When the coating layer connecting to the first coating layer is a second coating layer, and a thickness of the second coating layer is TL, the following condition can be satisfied: 100 nm≤TL≤250 nm. Through controlling the thickness of the second coating layer, it is favorable for obtaining the best anti-reflective effect.

When a total thickness of coating layer of the anti-reflective coating is tTk, the following condition can be satisfied: 100 nm≤tTk≤300 nm. Through controlling the total thickness of coating layer of the anti-reflective coating, the overall low reflective effect in the wide field of wavelength can be effectively maintained. Moreover, the following condition can be satisfied: 200 nm≤tTk≤250 nm.

According to one embodiment of another aspect of the present disclosure, an imaging apparatus includes the optical lens assembly of the aforementioned aspect and an image sensor. The image sensor is disposed on an image surface of the optical lens assembly.

According to another embodiment of another aspect of the present disclosure, an imaging apparatus includes the optical lens assembly of the aforementioned aspect, a Fresnel lens element and an image sensor. At least one surface of the Fresnel lens element includes an anti-reflective coating, and the anti-reflective coating of the Fresnel lens element is made of aluminum oxide. The image sensor is disposed on an image surface of the optical lens assembly. According to the present disclosure, the anti-reflective coating of wide field of wavelength is designed to be manufactured on the Fresnel lens element, so as to solve the high reflective problem at the inflection of surface shape on the Fresnel lens element.

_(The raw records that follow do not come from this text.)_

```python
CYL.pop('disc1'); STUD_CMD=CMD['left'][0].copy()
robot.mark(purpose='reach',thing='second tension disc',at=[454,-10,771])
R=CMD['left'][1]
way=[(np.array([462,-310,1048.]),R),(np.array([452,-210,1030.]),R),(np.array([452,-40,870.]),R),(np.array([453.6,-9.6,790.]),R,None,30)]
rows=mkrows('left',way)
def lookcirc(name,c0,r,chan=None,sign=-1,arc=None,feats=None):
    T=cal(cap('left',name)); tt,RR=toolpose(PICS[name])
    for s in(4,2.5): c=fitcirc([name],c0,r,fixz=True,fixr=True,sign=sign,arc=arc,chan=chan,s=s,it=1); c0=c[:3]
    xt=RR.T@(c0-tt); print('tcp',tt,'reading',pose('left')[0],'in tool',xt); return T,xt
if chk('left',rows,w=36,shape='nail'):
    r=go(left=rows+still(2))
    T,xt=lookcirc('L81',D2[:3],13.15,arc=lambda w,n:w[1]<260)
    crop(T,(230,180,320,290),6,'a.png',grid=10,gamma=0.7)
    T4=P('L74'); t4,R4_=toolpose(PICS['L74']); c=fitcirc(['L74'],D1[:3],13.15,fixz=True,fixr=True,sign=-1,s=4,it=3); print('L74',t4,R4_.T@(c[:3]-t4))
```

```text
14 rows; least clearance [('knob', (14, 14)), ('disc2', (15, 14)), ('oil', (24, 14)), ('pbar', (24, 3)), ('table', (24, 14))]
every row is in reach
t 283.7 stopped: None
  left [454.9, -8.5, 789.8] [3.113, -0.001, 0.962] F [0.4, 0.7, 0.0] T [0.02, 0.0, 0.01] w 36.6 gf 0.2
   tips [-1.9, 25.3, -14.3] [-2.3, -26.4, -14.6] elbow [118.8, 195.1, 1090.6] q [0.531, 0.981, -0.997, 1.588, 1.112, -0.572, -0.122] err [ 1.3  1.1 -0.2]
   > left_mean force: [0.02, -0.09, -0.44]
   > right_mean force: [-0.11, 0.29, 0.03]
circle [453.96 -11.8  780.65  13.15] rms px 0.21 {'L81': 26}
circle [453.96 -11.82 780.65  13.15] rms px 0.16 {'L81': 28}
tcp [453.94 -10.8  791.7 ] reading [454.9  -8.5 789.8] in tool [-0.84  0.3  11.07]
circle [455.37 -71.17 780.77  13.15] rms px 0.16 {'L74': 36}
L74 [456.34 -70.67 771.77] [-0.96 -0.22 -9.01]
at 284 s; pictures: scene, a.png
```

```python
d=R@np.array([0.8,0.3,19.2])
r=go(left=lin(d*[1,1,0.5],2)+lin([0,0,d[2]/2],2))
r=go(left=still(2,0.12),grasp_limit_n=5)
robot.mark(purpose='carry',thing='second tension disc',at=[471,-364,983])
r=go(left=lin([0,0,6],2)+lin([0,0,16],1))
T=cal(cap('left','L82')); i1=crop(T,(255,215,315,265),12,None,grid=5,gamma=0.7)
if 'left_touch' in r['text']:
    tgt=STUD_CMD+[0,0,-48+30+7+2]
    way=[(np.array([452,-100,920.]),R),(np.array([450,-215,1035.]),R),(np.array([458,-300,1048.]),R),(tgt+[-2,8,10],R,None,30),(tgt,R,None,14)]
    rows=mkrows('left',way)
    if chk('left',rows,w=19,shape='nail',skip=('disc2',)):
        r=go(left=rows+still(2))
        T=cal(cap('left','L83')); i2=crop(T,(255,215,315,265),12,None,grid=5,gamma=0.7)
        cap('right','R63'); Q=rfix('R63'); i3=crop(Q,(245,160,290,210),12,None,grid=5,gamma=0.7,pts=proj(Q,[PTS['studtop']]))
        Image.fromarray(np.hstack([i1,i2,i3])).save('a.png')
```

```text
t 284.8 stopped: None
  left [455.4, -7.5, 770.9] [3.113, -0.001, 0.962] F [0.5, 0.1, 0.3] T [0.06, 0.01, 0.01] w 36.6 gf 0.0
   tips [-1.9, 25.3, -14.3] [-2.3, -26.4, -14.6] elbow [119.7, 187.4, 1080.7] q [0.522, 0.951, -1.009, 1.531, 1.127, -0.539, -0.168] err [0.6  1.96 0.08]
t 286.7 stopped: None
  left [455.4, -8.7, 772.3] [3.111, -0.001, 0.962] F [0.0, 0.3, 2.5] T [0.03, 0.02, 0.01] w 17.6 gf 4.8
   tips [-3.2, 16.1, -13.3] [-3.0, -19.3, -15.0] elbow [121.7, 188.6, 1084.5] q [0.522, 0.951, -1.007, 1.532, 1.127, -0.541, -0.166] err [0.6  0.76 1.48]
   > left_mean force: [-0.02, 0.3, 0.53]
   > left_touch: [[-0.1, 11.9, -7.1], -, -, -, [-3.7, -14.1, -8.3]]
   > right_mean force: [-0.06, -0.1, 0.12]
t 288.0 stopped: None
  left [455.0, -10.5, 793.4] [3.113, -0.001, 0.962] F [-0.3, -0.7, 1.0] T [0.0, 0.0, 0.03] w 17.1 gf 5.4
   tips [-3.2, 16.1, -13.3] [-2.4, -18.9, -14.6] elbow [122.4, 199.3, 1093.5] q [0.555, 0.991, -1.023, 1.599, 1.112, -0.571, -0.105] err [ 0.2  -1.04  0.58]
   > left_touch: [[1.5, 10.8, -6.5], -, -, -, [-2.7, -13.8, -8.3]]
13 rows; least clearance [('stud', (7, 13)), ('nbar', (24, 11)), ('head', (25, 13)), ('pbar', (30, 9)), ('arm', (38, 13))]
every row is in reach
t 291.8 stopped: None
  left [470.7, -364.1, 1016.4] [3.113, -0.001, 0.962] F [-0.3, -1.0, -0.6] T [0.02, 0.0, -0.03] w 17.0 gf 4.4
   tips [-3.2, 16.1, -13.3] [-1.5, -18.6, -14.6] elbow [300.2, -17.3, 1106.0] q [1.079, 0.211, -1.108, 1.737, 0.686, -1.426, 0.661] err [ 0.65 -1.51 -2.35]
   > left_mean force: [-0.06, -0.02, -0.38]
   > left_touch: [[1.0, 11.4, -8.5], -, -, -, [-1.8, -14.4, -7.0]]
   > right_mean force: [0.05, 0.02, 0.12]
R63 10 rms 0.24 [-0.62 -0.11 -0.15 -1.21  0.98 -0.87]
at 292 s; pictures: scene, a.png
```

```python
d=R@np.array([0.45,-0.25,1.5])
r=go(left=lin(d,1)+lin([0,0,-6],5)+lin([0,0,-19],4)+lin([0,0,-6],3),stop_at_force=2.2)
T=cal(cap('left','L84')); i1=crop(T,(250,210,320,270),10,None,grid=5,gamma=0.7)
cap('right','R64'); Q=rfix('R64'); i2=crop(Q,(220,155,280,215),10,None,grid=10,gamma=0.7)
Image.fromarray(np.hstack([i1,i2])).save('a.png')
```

According to one another aspect of the present disclosure, an electronic device, which is a mobile device, includes the imaging apparatus of the aforementioned aspect.

When a field of view of the optical lens assembly is FOV, the following conditions can be satisfied: 60 degrees≤FOV≤220 degrees; or 70 degrees≤FOV≤100 degrees.

When an average reflectance between a wavelength of 400 nm-700 nm of the optical lens element including the anti-reflective coating is R4070, the following condition can be satisfied: 0.05%≤R4070≤1.5%. Thus, the low reflectance in the visible light range of super-wide field of wavelength can be effectively controlled.

When an average reflectance between a wavelength of 400 nm-600 nm of the optical lens element including the anti-reflective coating is R4060, the following condition can be satisfied: 0.05%≤R4060≤1.5%. Thus, the low reflectance in the blue light and green light range of wide field of wavelength can be effectively controlled.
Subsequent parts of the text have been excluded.